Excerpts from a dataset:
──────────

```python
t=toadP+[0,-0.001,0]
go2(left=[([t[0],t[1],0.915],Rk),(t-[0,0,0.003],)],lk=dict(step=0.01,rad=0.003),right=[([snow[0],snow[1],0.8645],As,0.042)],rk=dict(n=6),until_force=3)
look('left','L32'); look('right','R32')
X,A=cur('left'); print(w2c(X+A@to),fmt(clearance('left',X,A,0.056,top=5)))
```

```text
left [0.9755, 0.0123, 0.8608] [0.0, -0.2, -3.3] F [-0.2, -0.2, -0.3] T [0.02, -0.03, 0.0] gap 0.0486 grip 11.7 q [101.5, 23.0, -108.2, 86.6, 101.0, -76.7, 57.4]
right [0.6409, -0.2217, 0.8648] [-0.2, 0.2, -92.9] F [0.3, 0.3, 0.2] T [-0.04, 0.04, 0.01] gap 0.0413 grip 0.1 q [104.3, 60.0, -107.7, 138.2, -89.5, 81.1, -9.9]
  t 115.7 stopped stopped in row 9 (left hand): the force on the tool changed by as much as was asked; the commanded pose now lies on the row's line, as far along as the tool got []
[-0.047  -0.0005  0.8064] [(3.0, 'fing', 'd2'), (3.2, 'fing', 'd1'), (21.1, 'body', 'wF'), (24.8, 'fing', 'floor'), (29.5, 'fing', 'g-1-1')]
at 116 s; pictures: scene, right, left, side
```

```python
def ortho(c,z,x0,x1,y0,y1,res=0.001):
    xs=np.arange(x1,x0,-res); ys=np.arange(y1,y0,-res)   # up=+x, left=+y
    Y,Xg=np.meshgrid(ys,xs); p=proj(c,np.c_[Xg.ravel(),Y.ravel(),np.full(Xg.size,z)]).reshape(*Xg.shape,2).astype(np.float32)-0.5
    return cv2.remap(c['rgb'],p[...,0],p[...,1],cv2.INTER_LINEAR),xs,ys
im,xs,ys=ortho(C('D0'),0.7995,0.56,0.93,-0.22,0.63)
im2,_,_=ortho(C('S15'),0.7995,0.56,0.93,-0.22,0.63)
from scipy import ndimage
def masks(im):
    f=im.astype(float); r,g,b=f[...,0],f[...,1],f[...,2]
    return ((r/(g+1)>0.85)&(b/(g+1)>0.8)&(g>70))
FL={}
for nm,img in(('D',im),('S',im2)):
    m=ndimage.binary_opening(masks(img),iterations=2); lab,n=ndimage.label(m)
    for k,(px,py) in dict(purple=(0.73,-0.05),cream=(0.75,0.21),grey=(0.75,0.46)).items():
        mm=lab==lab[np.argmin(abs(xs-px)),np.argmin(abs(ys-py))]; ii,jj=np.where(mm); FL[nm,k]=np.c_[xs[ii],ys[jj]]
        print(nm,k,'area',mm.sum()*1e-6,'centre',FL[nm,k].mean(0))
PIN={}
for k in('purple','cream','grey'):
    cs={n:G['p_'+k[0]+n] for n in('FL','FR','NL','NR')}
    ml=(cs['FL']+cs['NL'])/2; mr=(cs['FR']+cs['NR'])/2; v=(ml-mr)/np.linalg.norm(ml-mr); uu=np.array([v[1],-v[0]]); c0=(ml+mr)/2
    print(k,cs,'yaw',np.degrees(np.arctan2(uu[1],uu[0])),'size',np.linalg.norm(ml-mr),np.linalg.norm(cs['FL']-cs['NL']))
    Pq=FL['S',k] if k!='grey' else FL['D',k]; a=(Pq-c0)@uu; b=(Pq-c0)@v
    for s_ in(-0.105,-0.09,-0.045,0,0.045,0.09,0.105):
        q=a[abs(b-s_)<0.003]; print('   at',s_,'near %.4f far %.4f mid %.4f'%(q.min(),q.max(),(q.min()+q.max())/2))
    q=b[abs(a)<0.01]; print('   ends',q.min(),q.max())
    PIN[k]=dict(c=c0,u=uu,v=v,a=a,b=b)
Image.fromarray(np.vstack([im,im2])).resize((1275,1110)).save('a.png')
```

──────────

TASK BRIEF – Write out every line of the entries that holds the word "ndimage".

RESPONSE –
from scipy import ndimage
    m=ndimage.binary_opening(masks(img),iterations=2); lab,n=ndimage.label(m)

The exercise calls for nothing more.